Advanced methodological approaches to overcome these challenges include:

• Cryo-electron microscopy for structural analysis of RRF-ribosome complexes

• Single-molecule fluorescence techniques to observe transient interactions

• Ribosome profiling to identify RRF binding sites on stalled ribosomes

• Crosslinking mass spectrometry to map protein-protein interactions between RRF and ribosomal components

How might targeting the interaction between RRF and stalled ribosomes serve as a strategy to overcome antibiotic resistance?

The emerging understanding of RRF's role in antibiotic resistance opens promising avenues for novel therapeutic strategies:

• Selective Inhibition: Developing compounds that selectively inhibit M. abscessus RRF while sparing human ribosome-recycling mechanisms could potentiate the efficacy of existing antibiotics. This approach would prevent the rescue of drug-stalled ribosomes, increasing the effectiveness of translation-targeting antibiotics.

• Combination Therapies: Identifying synergistic combinations of antibiotics that simultaneously target translation and inhibit rescue mechanisms could overcome the robust resistance profile of M. abscessus.

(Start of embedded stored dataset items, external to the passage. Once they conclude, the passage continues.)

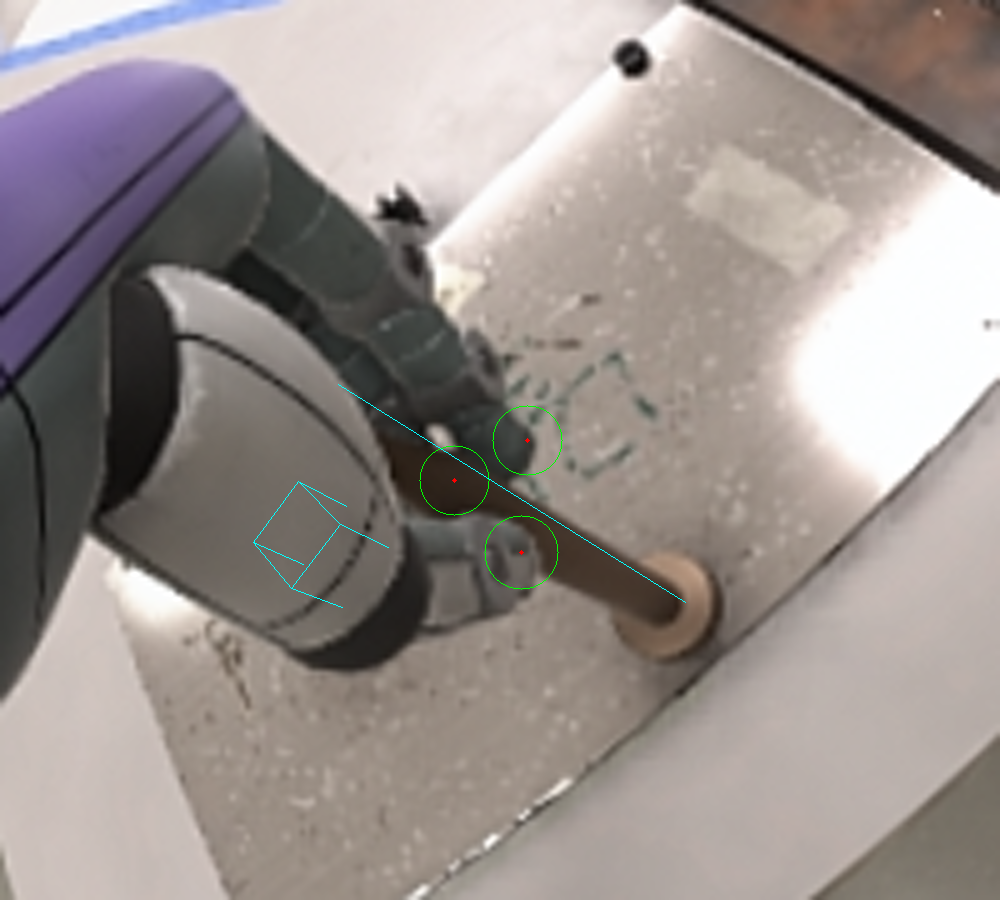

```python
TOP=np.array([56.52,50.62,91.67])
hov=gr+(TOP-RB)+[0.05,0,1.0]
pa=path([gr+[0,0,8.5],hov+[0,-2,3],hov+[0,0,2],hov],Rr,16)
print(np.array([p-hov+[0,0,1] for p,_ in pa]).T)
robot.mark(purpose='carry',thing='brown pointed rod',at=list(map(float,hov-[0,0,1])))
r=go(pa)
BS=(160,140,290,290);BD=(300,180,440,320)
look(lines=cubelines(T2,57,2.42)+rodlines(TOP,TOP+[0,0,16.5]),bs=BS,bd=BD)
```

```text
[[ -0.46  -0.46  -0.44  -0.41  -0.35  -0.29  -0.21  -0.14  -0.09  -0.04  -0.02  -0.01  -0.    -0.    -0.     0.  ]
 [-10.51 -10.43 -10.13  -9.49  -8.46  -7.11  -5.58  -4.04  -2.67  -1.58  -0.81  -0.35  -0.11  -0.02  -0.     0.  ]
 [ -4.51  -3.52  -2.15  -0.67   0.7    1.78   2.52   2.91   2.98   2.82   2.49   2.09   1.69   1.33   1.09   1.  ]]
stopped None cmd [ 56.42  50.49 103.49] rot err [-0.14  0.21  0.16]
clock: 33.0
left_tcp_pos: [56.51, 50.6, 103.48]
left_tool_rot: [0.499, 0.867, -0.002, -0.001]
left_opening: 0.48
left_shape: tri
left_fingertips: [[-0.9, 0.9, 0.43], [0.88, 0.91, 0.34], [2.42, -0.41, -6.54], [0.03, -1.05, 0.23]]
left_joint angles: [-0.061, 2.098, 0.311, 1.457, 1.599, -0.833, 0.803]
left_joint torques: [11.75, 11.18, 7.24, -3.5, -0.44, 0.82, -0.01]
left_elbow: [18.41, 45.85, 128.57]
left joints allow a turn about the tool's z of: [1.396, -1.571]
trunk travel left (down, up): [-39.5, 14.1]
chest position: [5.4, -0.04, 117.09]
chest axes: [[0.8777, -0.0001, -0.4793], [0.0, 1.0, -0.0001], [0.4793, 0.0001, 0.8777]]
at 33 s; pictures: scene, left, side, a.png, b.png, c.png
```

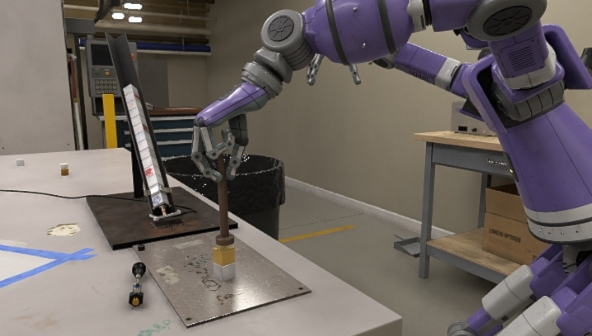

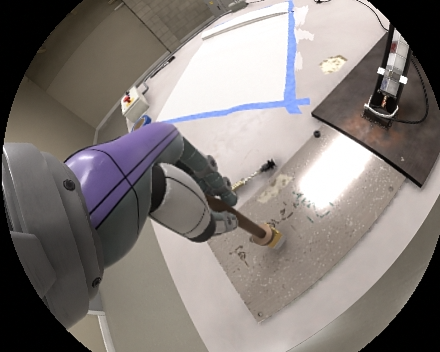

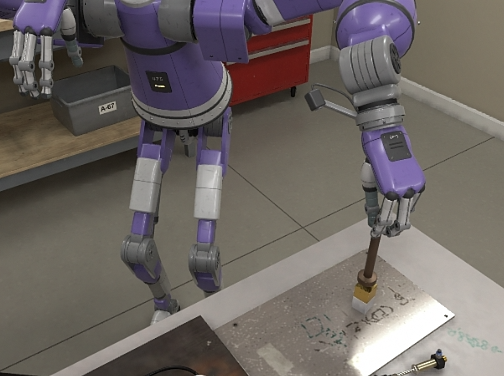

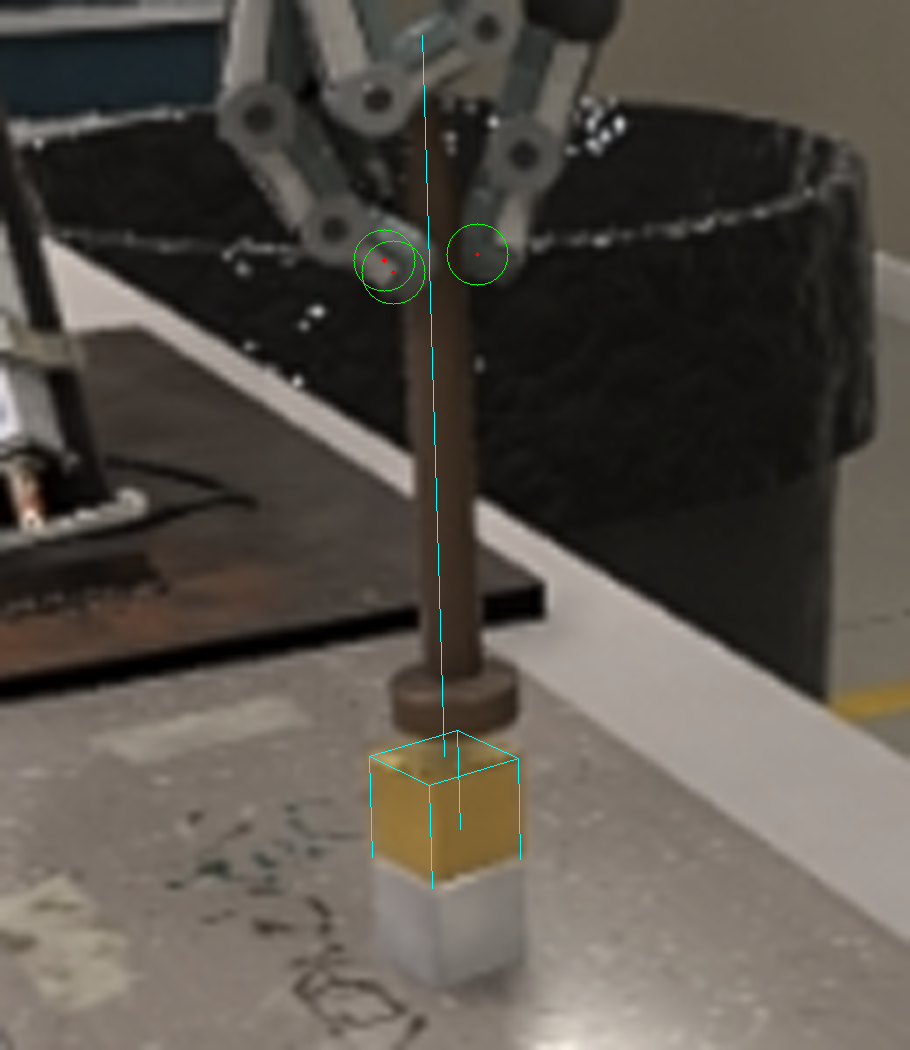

• Structure-Based Drug Design: Structural determination of M. abscessus RRF in complex with stalled ribosomes could guide the rational design of inhibitors that specifically interfere with this interaction.

• Allosteric Modulators: Compounds that bind to allosteric sites on RRF could alter its conformational dynamics, thereby modifying its interaction with ribosomes without completely inhibiting essential cellular functions.

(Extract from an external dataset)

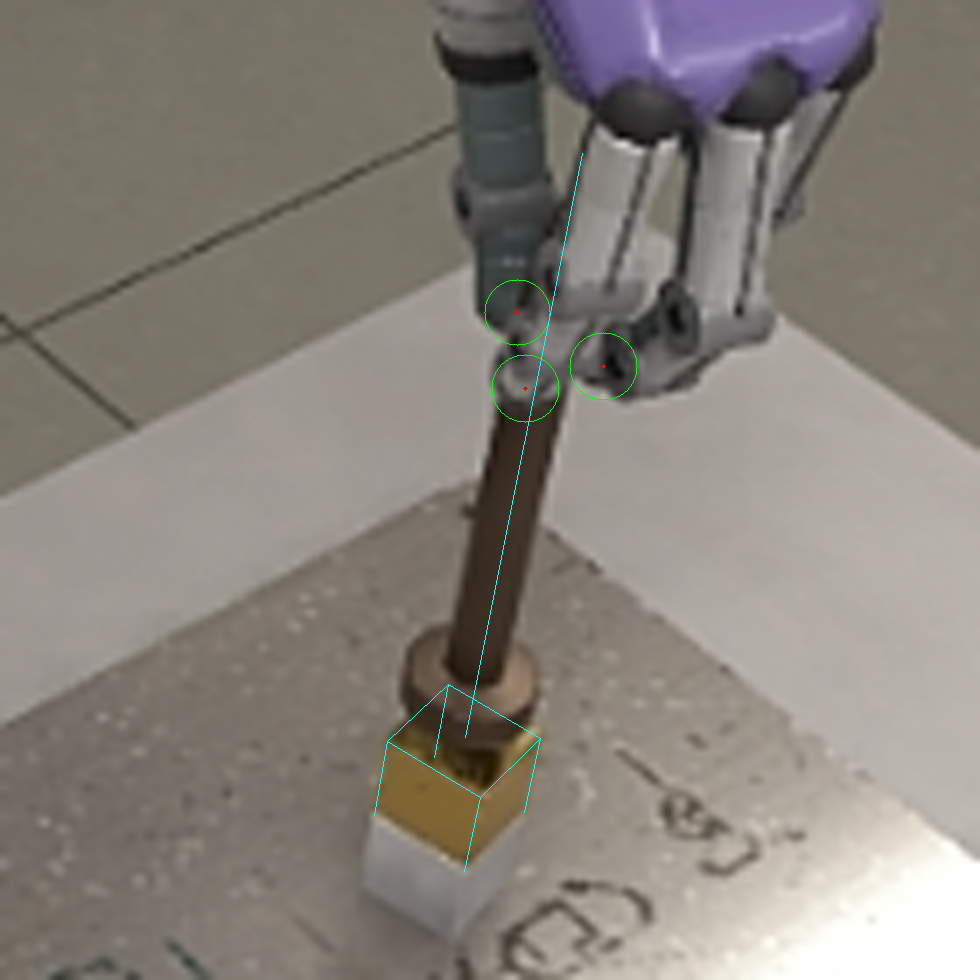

The research supporting this approach includes observations that Ms-HflX (another ribosome splitting factor) strongly associates with ribosomal subunits in vivo in bacteria exposed to erythromycin or clindamycin . This suggests that targeting ribosome recycling factors could be a viable strategy for enhancing antibiotic efficacy.

What comparative insights can be gained from studying RRF across different Mycobacterium species?

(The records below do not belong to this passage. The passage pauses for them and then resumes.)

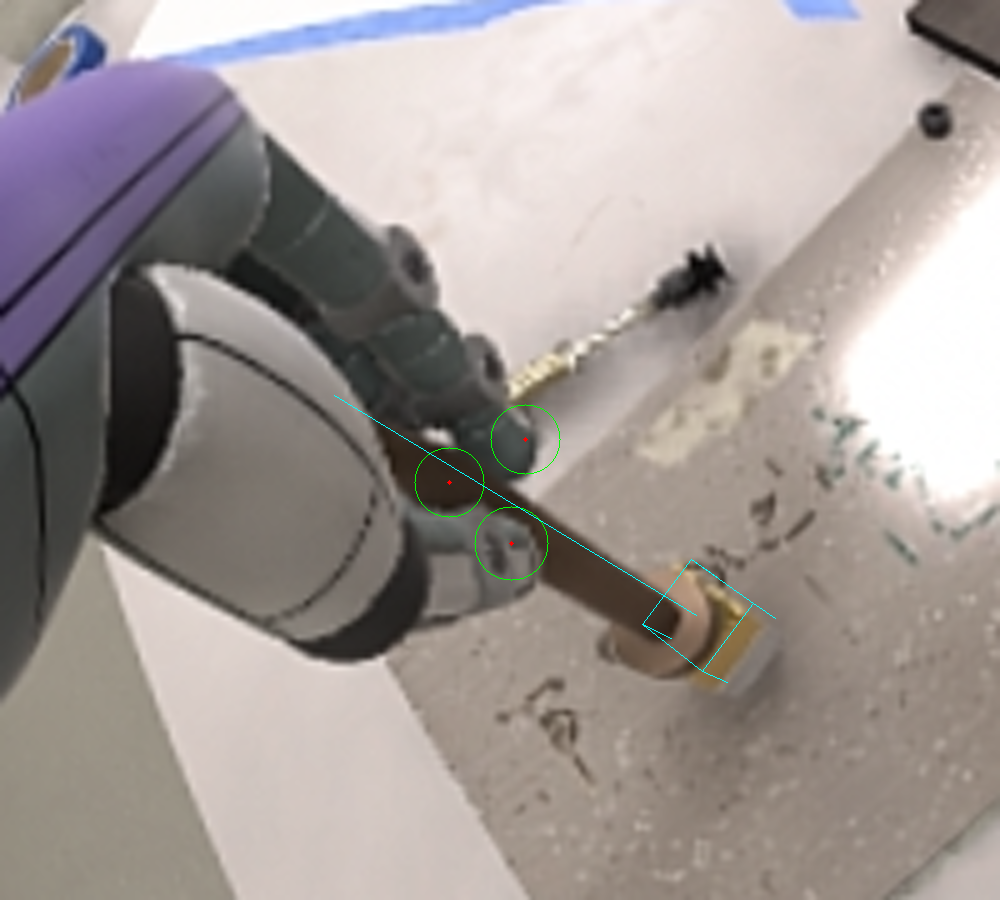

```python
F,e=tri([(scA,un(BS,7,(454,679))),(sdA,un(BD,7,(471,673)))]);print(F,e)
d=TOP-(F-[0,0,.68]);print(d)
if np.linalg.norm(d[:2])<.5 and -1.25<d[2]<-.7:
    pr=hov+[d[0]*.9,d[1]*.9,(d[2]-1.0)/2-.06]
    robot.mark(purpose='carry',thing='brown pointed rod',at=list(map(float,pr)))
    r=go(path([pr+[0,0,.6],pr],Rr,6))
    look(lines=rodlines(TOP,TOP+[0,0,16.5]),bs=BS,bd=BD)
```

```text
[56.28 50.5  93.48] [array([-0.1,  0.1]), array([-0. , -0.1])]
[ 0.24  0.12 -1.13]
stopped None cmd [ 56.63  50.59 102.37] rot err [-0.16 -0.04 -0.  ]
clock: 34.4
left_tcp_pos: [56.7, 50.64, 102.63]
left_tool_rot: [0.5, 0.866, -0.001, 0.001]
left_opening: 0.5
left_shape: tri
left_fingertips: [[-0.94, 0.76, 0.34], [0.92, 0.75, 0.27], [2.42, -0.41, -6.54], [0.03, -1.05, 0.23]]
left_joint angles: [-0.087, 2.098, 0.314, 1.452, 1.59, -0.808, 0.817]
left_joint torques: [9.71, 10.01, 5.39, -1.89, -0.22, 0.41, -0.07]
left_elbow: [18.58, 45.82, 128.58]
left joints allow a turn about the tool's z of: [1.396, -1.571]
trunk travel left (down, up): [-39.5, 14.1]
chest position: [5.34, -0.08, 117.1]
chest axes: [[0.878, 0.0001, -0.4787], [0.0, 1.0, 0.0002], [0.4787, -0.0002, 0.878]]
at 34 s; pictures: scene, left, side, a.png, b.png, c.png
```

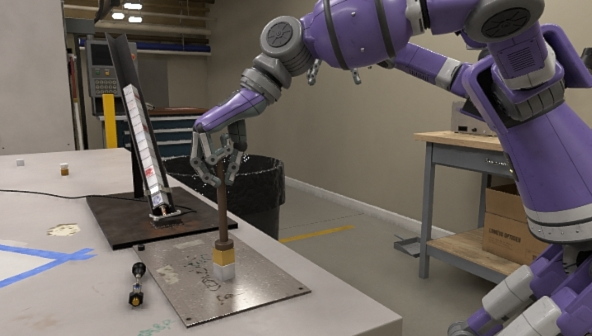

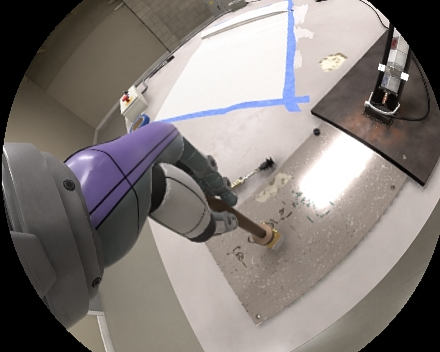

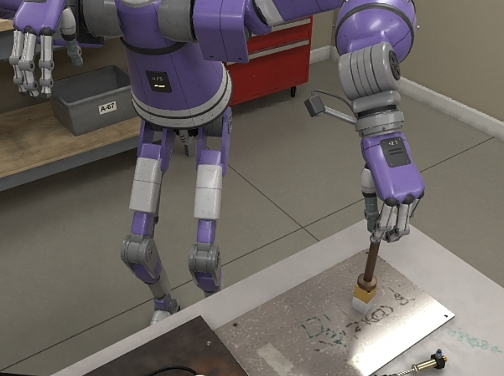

Comparative analysis of RRF across different Mycobacterium species offers valuable insights into both fundamental biology and potential therapeutic applications:

• Evolutionary Conservation and Divergence: Comparing RRF sequences and structures across pathogenic (M. tuberculosis, M. abscessus) and non-pathogenic (M. smegmatis) mycobacteria reveals conserved functional domains and species-specific adaptations.

• Differential Antibiotic Susceptibility: Species-specific variations in RRF function may contribute to differences in intrinsic antibiotic resistance profiles. For example, while rifampicin is effective against M. tuberculosis, it is ineffective against M. abscessus despite the absence of mutations in the rifampicin resistance determining region .

• Host-Pathogen Interaction Impacts: Differences in RRF function may influence bacterial survival under host-imposed stresses, particularly in macrophages where translation inhibition is a key defense mechanism.

• Model System Development: Insights from more tractable mycobacterial species (like M. smegmatis) can inform experimental approaches for studying RRF in more challenging pathogenic species.

Research has demonstrated that expression of M. abscessus resistance factors in M. tuberculosis can confer rifamycin tolerance, suggesting functional conservation despite evolutionary divergence . This approach of heterologous expression represents a valuable tool for comparative functional studies of RRF across mycobacterial species.